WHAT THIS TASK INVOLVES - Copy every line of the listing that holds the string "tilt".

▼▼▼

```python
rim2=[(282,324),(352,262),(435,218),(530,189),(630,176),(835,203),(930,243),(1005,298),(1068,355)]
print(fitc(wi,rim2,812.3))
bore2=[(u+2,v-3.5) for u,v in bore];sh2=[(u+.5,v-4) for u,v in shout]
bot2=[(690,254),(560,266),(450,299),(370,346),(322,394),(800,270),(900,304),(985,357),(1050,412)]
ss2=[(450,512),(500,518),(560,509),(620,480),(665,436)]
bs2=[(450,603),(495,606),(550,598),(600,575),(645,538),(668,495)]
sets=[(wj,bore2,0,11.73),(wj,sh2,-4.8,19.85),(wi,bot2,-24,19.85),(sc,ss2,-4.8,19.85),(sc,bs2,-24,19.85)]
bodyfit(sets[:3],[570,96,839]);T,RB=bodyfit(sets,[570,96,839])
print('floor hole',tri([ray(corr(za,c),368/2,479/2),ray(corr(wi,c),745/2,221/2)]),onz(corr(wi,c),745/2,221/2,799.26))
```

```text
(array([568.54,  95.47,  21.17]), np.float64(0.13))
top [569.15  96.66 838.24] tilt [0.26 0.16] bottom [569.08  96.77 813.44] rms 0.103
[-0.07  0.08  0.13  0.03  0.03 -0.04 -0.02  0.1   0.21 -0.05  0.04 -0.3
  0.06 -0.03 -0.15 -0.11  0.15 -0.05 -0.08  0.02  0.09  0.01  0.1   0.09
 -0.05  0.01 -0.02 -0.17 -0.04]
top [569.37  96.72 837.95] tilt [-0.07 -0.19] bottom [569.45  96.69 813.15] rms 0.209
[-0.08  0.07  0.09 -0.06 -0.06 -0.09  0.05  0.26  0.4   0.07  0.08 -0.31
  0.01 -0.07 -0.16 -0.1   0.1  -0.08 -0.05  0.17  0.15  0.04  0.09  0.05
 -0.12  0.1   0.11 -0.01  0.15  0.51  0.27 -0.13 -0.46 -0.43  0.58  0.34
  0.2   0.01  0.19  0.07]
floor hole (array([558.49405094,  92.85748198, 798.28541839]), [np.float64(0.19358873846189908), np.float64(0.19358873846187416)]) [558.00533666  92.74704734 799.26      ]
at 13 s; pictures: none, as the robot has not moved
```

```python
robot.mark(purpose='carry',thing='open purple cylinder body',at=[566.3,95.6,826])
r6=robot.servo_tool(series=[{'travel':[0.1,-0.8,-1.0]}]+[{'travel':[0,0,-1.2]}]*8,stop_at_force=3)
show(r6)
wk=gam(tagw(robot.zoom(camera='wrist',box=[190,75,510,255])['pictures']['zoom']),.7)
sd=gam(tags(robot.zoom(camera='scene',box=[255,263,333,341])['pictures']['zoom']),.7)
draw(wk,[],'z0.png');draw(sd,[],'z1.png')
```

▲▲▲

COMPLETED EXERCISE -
top [569.15  96.66 838.24] tilt [0.26 0.16] bottom [569.08  96.77 813.44] rms 0.103
top [569.37  96.72 837.95] tilt [-0.07 -0.19] bottom [569.45  96.69 813.15] rms 0.209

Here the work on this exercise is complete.